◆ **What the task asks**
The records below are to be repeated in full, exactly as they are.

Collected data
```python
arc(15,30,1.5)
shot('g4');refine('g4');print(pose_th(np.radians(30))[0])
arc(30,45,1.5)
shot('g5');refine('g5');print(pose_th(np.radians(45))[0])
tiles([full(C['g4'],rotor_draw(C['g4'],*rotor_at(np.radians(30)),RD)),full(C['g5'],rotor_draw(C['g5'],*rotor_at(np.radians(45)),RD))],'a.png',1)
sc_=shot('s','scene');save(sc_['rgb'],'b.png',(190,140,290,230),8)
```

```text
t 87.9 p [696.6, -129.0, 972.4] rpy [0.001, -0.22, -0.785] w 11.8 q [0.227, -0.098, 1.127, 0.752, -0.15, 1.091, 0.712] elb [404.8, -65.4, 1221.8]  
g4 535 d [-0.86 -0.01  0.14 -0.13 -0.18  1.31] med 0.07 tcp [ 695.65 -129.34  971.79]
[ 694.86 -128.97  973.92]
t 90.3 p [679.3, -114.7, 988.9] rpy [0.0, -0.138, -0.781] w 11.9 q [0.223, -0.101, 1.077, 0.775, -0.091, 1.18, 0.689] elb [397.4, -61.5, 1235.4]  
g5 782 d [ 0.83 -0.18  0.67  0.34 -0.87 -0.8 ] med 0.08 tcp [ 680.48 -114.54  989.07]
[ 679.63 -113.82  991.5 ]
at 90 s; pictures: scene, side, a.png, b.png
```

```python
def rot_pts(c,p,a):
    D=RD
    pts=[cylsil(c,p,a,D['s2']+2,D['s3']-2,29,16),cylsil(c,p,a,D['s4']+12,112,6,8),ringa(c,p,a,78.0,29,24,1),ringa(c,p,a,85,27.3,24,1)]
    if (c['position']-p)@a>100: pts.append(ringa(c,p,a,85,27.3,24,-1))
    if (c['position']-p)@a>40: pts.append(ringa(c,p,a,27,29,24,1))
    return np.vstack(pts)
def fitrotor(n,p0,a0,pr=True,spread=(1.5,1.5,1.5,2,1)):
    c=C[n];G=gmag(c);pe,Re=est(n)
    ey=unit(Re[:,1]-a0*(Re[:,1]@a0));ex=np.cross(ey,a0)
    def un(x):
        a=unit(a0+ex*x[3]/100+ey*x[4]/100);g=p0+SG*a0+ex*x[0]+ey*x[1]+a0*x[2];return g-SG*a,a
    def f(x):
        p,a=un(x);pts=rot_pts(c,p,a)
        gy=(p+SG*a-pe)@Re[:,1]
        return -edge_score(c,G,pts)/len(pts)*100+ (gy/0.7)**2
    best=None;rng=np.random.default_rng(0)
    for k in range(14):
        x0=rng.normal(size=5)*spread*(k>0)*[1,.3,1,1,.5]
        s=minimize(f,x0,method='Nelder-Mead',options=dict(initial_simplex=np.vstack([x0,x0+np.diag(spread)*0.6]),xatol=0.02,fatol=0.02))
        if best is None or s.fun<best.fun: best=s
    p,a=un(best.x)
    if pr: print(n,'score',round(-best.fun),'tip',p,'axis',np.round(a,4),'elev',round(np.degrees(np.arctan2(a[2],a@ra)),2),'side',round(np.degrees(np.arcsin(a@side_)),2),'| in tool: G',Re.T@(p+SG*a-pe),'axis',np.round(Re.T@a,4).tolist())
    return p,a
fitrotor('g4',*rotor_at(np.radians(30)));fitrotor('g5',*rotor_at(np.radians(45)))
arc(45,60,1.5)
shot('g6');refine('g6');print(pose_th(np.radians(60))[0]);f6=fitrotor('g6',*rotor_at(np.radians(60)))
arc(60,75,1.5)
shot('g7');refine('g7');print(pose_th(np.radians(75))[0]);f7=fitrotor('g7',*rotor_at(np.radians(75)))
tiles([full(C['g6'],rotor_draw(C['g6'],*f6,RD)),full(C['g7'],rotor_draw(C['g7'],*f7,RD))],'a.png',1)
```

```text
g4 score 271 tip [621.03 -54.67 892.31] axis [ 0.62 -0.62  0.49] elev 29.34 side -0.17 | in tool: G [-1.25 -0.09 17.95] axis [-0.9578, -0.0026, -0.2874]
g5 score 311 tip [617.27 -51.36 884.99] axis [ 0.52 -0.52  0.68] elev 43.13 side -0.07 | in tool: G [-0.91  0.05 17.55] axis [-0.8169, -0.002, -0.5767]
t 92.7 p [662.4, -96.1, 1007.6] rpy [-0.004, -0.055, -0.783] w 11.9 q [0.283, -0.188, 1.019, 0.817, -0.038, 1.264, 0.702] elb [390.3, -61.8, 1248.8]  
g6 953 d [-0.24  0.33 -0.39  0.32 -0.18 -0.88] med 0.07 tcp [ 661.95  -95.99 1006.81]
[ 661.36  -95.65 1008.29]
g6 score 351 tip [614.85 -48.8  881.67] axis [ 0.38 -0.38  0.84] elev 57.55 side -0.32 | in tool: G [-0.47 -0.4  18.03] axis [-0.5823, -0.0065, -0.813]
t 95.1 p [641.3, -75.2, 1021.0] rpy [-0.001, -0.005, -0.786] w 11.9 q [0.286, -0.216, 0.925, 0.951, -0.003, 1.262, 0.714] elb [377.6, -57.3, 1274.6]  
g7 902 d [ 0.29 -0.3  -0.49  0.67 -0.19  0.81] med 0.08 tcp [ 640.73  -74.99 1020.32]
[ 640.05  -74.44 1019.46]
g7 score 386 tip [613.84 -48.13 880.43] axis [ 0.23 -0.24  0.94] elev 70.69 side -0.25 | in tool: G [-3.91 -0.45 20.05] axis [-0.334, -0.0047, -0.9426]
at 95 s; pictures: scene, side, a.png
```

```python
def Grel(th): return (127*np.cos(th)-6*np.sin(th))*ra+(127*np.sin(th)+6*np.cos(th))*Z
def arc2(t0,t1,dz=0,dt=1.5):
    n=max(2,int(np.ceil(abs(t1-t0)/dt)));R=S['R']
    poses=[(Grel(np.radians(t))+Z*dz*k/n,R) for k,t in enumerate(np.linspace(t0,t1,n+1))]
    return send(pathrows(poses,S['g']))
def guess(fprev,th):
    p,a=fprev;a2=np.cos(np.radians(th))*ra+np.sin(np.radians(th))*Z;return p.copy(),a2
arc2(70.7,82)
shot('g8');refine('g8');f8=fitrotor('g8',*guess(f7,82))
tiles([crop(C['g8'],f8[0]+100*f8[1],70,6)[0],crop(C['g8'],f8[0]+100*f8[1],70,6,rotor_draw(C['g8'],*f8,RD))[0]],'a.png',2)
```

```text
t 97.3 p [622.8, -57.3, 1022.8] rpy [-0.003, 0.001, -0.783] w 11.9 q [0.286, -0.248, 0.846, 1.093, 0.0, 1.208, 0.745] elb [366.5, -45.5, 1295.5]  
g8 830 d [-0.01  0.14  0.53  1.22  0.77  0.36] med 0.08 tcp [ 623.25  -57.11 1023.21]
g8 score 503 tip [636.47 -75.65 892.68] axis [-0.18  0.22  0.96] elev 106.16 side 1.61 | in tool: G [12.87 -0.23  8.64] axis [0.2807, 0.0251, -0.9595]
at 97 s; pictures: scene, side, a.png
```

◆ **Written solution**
```python
arc(15,30,1.5)
shot('g4');refine('g4');print(pose_th(np.radians(30))[0])
arc(30,45,1.5)
shot('g5');refine('g5');print(pose_th(np.radians(45))[0])
tiles([full(C['g4'],rotor_draw(C['g4'],*rotor_at(np.radians(30)),RD)),full(C['g5'],rotor_draw(C['g5'],*rotor_at(np.radians(45)),RD))],'a.png',1)
sc_=shot('s','scene');save(sc_['rgb'],'b.png',(190,140,290,230),8)
```

```text
t 87.9 p [696.6, -129.0, 972.4] rpy [0.001, -0.22, -0.785] w 11.8 q [0.227, -0.098, 1.127, 0.752, -0.15, 1.091, 0.712] elb [404.8, -65.4, 1221.8]  
g4 535 d [-0.86 -0.01  0.14 -0.13 -0.18  1.31] med 0.07 tcp [ 695.65 -129.34  971.79]
[ 694.86 -128.97  973.92]
t 90.3 p [679.3, -114.7, 988.9] rpy [0.0, -0.138, -0.781] w 11.9 q [0.223, -0.101, 1.077, 0.775, -0.091, 1.18, 0.689] elb [397.4, -61.5, 1235.4]  
g5 782 d [ 0.83 -0.18  0.67  0.34 -0.87 -0.8 ] med 0.08 tcp [ 680.48 -114.54  989.07]
[ 679.63 -113.82  991.5 ]
at 90 s; pictures: scene, side, a.png, b.png
```

```python
def rot_pts(c,p,a):
    D=RD
    pts=[cylsil(c,p,a,D['s2']+2,D['s3']-2,29,16),cylsil(c,p,a,D['s4']+12,112,6,8),ringa(c,p,a,78.0,29,24,1),ringa(c,p,a,85,27.3,24,1)]
    if (c['position']-p)@a>100: pts.append(ringa(c,p,a,85,27.3,24,-1))
    if (c['position']-p)@a>40: pts.append(ringa(c,p,a,27,29,24,1))
    return np.vstack(pts)
def fitrotor(n,p0,a0,pr=True,spread=(1.5,1.5,1.5,2,1)):
    c=C[n];G=gmag(c);pe,Re=est(n)
    ey=unit(Re[:,1]-a0*(Re[:,1]@a0));ex=np.cross(ey,a0)
    def un(x):
        a=unit(a0+ex*x[3]/100+ey*x[4]/100);g=p0+SG*a0+ex*x[0]+ey*x[1]+a0*x[2];return g-SG*a,a
    def f(x):
        p,a=un(x);pts=rot_pts(c,p,a)
        gy=(p+SG*a-pe)@Re[:,1]
        return -edge_score(c,G,pts)/len(pts)*100+ (gy/0.7)**2
    best=None;rng=np.random.default_rng(0)
    for k in range(14):
        x0=rng.normal(size=5)*spread*(k>0)*[1,.3,1,1,.5]
        s=minimize(f,x0,method='Nelder-Mead',options=dict(initial_simplex=np.vstack([x0,x0+np.diag(spread)*0.6]),xatol=0.02,fatol=0.02))
        if best is None or s.fun<best.fun: best=s
    p,a=un(best.x)
    if pr: print(n,'score',round(-best.fun),'tip',p,'axis',np.round(a,4),'elev',round(np.degrees(np.arctan2(a[2],a@ra)),2),'side',round(np.degrees(np.arcsin(a@side_)),2),'| in tool: G',Re.T@(p+SG*a-pe),'axis',np.round(Re.T@a,4).tolist())
    return p,a
fitrotor('g4',*rotor_at(np.radians(30)));fitrotor('g5',*rotor_at(np.radians(45)))
arc(45,60,1.5)
shot('g6');refine('g6');print(pose_th(np.radians(60))[0]);f6=fitrotor('g6',*rotor_at(np.radians(60)))
arc(60,75,1.5)
shot('g7');refine('g7');print(pose_th(np.radians(75))[0]);f7=fitrotor('g7',*rotor_at(np.radians(75)))
tiles([full(C['g6'],rotor_draw(C['g6'],*f6,RD)),full(C['g7'],rotor_draw(C['g7'],*f7,RD))],'a.png',1)
```

```text
g4 score 271 tip [621.03 -54.67 892.31] axis [ 0.62 -0.62  0.49] elev 29.34 side -0.17 | in tool: G [-1.25 -0.09 17.95] axis [-0.9578, -0.0026, -0.2874]
g5 score 311 tip [617.27 -51.36 884.99] axis [ 0.52 -0.52  0.68] elev 43.13 side -0.07 | in tool: G [-0.91  0.05 17.55] axis [-0.8169, -0.002, -0.5767]
t 92.7 p [662.4, -96.1, 1007.6] rpy [-0.004, -0.055, -0.783] w 11.9 q [0.283, -0.188, 1.019, 0.817, -0.038, 1.264, 0.702] elb [390.3, -61.8, 1248.8]  
g6 953 d [-0.24  0.33 -0.39  0.32 -0.18 -0.88] med 0.07 tcp [ 661.95  -95.99 1006.81]
[ 661.36  -95.65 1008.29]
g6 score 351 tip [614.85 -48.8  881.67] axis [ 0.38 -0.38  0.84] elev 57.55 side -0.32 | in tool: G [-0.47 -0.4  18.03] axis [-0.5823, -0.0065, -0.813]
t 95.1 p [641.3, -75.2, 1021.0] rpy [-0.001, -0.005, -0.786] w 11.9 q [0.286, -0.216, 0.925, 0.951, -0.003, 1.262, 0.714] elb [377.6, -57.3, 1274.6]  
g7 902 d [ 0.29 -0.3  -0.49  0.67 -0.19  0.81] med 0.08 tcp [ 640.73  -74.99 1020.32]
[ 640.05  -74.44 1019.46]
g7 score 386 tip [613.84 -48.13 880.43] axis [ 0.23 -0.24  0.94] elev 70.69 side -0.25 | in tool: G [-3.91 -0.45 20.05] axis [-0.334, -0.0047, -0.9426]
at 95 s; pictures: scene, side, a.png
```

```python
def Grel(th): return (127*np.cos(th)-6*np.sin(th))*ra+(127*np.sin(th)+6*np.cos(th))*Z
def arc2(t0,t1,dz=0,dt=1.5):
    n=max(2,int(np.ceil(abs(t1-t0)/dt)));R=S['R']
    poses=[(Grel(np.radians(t))+Z*dz*k/n,R) for k,t in enumerate(np.linspace(t0,t1,n+1))]
    return send(pathrows(poses,S['g']))
def guess(fprev,th):
    p,a=fprev;a2=np.cos(np.radians(th))*ra+np.sin(np.radians(th))*Z;return p.copy(),a2
arc2(70.7,82)
shot('g8');refine('g8');f8=fitrotor('g8',*guess(f7,82))
tiles([crop(C['g8'],f8[0]+100*f8[1],70,6)[0],crop(C['g8'],f8[0]+100*f8[1],70,6,rotor_draw(C['g8'],*f8,RD))[0]],'a.png',2)
```

```text
t 97.3 p [622.8, -57.3, 1022.8] rpy [-0.003, 0.001, -0.783] w 11.9 q [0.286, -0.248, 0.846, 1.093, 0.0, 1.208, 0.745] elb [366.5, -45.5, 1295.5]  
g8 830 d [-0.01  0.14  0.53  1.22  0.77  0.36] med 0.08 tcp [ 623.25  -57.11 1023.21]
g8 score 503 tip [636.47 -75.65 892.68] axis [-0.18  0.22  0.96] elev 106.16 side 1.61 | in tool: G [12.87 -0.23  8.64] axis [0.2807, 0.0251, -0.9595]
at 97 s; pictures: scene, side, a.png
```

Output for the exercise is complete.